Let’s be fair though. This is an Opinion, a conjecture on my part, caused by my not being in possession of enough facts (the big one being – who the hell bid, and paid, those prices?). I could be completely out to lunch.  Maybe there really are some trust fund babies out there who bid against each other (at the close there were 100 bids on the “Einstein” and they sure weren’t me or anyone I know), some petro-billionaires who got tired of buying paintings like “Salvatore Mundi” and didn’t want to fork out for an entire distillery, some teenage Silicon Valley types who just got vested, or a newly minted tuhao who is now putting together the ultimate spirits collection. For them, this is a rounding error in the petty cash, not the serious money it is for most of us proles.

I just can’t help but wonder. Like Ian, who in that above-mentioned post cautioned buyers about auctions, I’ve been uneasily watching the climb of online prices ever since Rum Auctioneer and Catawiki and other auction sites opened for business over the last few years: at the high end, the real rum lovers no longer stand a chance to buy the good stuff – more and more I get the feeling that it’s collectors, speculators and flippers doing the buying (and reselling), early buyers of favoured rum producers selling their collections because of those same prices and because they need the money, or bids being inflated by people who have no intention of being left holding the bag. Maybe it’s all bottle collection, or a flipper’s long game. I hope not.
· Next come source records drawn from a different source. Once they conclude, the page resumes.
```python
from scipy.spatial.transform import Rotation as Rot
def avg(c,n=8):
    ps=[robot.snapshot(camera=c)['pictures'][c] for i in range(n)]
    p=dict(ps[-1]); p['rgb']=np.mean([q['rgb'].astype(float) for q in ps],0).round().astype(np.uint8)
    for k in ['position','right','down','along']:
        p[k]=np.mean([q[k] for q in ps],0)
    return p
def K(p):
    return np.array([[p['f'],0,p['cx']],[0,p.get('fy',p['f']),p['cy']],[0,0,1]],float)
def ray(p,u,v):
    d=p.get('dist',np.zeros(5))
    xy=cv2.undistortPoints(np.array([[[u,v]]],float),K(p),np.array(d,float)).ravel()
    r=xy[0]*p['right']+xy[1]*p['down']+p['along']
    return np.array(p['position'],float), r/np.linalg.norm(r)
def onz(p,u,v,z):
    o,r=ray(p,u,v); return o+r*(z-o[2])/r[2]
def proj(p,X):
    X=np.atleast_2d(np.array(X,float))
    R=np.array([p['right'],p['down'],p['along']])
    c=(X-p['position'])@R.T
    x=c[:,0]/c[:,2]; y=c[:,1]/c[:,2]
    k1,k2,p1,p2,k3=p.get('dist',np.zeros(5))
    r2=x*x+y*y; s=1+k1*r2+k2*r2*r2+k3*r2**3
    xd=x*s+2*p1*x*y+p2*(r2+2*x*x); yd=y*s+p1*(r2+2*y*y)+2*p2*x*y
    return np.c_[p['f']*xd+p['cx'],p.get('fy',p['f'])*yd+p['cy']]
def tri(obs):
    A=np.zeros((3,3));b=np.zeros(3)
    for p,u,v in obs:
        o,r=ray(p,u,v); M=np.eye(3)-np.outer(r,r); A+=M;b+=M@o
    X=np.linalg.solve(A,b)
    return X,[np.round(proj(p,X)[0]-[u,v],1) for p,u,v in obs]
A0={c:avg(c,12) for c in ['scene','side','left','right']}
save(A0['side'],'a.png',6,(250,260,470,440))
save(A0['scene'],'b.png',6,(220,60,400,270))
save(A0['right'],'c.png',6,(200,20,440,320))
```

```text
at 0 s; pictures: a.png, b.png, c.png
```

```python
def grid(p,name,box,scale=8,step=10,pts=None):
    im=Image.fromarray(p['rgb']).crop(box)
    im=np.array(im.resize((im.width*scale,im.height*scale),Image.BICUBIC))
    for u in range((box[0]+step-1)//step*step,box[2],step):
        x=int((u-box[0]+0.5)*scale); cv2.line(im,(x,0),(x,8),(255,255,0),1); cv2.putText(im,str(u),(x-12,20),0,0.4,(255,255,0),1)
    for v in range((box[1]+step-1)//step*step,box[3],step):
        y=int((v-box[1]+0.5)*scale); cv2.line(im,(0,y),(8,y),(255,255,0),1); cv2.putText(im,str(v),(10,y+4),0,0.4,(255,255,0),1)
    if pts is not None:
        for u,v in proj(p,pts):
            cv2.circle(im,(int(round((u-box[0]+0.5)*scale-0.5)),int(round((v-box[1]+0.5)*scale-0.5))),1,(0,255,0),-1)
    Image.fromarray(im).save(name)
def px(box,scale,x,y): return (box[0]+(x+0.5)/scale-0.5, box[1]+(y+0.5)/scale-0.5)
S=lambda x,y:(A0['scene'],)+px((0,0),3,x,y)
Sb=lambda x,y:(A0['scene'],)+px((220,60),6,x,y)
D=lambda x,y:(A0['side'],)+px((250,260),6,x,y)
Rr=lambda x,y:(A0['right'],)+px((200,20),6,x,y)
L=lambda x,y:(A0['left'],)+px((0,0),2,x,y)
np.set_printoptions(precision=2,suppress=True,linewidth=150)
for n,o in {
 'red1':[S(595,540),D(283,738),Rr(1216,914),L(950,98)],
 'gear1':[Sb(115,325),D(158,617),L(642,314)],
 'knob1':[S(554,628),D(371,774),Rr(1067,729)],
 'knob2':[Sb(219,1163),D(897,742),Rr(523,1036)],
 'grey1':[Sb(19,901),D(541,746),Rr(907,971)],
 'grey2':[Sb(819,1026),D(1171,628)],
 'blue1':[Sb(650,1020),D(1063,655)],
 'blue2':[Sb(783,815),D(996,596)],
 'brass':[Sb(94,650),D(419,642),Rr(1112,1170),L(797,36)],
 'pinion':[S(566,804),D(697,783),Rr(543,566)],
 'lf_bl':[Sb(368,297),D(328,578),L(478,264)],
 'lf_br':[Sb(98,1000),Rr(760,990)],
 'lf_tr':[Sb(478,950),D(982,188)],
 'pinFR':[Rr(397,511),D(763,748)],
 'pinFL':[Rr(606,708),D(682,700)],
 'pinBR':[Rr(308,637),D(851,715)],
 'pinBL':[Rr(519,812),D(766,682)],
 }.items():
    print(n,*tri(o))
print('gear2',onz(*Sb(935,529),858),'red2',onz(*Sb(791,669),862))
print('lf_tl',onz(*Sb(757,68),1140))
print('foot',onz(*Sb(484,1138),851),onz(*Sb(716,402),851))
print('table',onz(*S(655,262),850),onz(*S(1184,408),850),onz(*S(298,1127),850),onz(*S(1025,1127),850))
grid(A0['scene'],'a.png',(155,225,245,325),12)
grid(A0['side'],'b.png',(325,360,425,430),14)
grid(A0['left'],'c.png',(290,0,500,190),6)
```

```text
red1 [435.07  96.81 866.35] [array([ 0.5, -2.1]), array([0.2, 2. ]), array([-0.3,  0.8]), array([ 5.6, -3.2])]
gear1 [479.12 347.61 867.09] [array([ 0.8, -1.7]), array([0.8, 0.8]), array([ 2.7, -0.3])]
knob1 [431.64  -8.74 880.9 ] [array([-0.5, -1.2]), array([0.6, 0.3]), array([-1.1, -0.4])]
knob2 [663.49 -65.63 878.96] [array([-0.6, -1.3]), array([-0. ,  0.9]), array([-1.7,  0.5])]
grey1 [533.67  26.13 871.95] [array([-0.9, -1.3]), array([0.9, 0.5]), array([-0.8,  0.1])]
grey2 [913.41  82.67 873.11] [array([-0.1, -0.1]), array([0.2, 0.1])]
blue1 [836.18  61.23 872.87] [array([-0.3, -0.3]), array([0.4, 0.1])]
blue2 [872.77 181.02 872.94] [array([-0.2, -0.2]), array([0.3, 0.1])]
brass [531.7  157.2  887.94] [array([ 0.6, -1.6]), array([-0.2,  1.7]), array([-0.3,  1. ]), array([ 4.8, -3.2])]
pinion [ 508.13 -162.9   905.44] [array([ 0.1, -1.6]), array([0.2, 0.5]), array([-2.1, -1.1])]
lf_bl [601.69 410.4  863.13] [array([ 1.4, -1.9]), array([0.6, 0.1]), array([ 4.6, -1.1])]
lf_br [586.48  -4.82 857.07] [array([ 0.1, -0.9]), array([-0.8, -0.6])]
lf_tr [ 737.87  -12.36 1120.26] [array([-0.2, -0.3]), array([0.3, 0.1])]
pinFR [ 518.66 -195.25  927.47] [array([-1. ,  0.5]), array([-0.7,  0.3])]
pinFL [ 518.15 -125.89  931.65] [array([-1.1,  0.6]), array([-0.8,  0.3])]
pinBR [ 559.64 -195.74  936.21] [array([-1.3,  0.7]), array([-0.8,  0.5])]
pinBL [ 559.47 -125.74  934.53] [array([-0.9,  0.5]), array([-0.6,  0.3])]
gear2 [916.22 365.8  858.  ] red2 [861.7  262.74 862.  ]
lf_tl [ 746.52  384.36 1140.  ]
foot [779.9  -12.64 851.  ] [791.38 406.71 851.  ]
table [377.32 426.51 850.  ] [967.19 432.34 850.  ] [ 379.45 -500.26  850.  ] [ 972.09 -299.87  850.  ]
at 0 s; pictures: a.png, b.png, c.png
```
Whatever the case, Dark Matter’s final hammer price bore no relation to any objective reality and seems to be a victory of money over sense (or appreciation). It’s often said that in investing, past performance is no real guide to future returns.  The lesson we can draw from this situation is that a nonexistent past performance can now generate major present value, and the future can look after itself.  We should all worry about that.


In closing:

Normally we don’t know if a rum was bought just so it could be turned around and recycled the very next month, but here we actually do: because there’s only one of each of the Nine.  If they pop back up for sale, we’ll know why they were bought.  If not, then we’ll be able to understand that too. Maybe that’s the best we rum aficionados can hope for, that one day the price of the Nazgul will seep back to some semblance of normalcy so we can buy them and decide whether they’re piss or poison…or something that somehow earns that incredible value.  I won’t be holding my breath.


Disclaimer: I want to make it very clear that I am neither accusing nor making slanderous claims about any action taken by the parties mentioned in this post.  This is an opinion piece that wonders what  possibly could have happened, and why, and is a work of speculation.


Footnotes

  1. The “Burrell” and the “Sly” were both charitable auctions and non-commercial sales, meant to raise money for worthy causes; aside from publicity, Foursquare got no cut of the proceeds.

  5 Responses to “Opinion – Canny or Crazy? Dark Matter’s Auction Prices”

  1. Veery good observation!

  2. Great write-up. I’ll definitely be keeping my eye out for any of these showing up again in future.

  3. Many years ago switched from whisky into rum. Got some nice bottles to drink. But the last years are completely silly.
    Crazy prices all over the place. Perhaps that is the real value of a 20 30 year old rum but current prices just disappoint.
    Nowadays only buy normal well priced rums (clairin etc).

    I hope this period will change but somehow it does not seem it will.